- Developer: Apache Software Foundation
- Stable release: 14 / March 9, 2026; 0 days ago
- Written in: Java
- Operating system: Cross-platform
- Type: Web application framework
- License: Apache License 2.0
- Website: sling.apache.org
- Repository: Sling Repository

= Apache Sling =

Java web framework

Apache Sling is an open source Web framework for the Java platform designed to create content-centric applications on top of a JSR-170-compliant (a.k.a. JCR) content repository such as Apache Jackrabbit. Apache Sling allows developers to deploy their application components as OSGi bundles or as scripts and templates in the content repository. Supported scripting languages are JSP, server-side JavaScript, Ruby, Velocity.

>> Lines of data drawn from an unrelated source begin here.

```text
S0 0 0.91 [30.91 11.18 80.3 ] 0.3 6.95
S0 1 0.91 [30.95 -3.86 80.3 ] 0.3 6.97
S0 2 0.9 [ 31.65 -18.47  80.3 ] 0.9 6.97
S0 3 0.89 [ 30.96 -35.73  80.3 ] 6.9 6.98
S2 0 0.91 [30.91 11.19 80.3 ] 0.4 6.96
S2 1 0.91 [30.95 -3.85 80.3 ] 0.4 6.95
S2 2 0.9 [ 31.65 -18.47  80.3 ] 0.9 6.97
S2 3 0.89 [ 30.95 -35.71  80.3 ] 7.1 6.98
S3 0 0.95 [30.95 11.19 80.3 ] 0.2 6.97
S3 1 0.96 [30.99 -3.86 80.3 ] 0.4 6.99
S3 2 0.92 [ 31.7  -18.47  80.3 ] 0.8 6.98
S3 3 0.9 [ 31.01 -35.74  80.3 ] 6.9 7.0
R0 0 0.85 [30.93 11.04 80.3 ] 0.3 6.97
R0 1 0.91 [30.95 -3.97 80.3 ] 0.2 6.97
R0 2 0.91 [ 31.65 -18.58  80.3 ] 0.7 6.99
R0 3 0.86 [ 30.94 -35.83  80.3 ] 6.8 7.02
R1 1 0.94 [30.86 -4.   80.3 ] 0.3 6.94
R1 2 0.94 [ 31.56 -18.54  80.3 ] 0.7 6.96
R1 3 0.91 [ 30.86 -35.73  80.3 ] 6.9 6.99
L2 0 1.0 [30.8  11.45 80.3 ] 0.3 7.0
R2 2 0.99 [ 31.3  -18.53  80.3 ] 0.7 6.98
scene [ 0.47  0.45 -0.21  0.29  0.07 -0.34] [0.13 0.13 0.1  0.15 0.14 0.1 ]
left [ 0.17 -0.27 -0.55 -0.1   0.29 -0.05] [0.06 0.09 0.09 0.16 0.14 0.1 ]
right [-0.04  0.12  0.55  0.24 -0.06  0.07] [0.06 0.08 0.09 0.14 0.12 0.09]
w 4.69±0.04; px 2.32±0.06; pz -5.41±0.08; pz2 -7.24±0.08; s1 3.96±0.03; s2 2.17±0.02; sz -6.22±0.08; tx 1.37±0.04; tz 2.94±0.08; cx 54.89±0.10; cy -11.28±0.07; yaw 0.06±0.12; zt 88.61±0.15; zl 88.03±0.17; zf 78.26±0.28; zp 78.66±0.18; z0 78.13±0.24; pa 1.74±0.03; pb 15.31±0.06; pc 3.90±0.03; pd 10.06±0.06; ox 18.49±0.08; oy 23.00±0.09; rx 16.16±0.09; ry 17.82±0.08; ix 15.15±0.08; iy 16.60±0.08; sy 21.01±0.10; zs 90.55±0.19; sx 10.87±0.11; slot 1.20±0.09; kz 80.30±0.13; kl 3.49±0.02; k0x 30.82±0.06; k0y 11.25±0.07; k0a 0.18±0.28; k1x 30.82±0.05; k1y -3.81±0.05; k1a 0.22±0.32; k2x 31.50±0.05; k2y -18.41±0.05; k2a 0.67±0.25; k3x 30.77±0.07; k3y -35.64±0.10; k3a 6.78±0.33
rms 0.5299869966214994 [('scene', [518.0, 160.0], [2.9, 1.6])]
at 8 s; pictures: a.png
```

The goal of Apache Sling is to expose content in the content repository as HTTP resources, fostering a RESTful style of application architecture.

Sling is different from many other Web application frameworks in the
sense that it truly focuses on the web aspect of the "web application" development and
through its development paradigm suggests an intuitive RESTful
development of a true web application.
Other frameworks focus more on the application development and therefore are ideal extensions to Sling.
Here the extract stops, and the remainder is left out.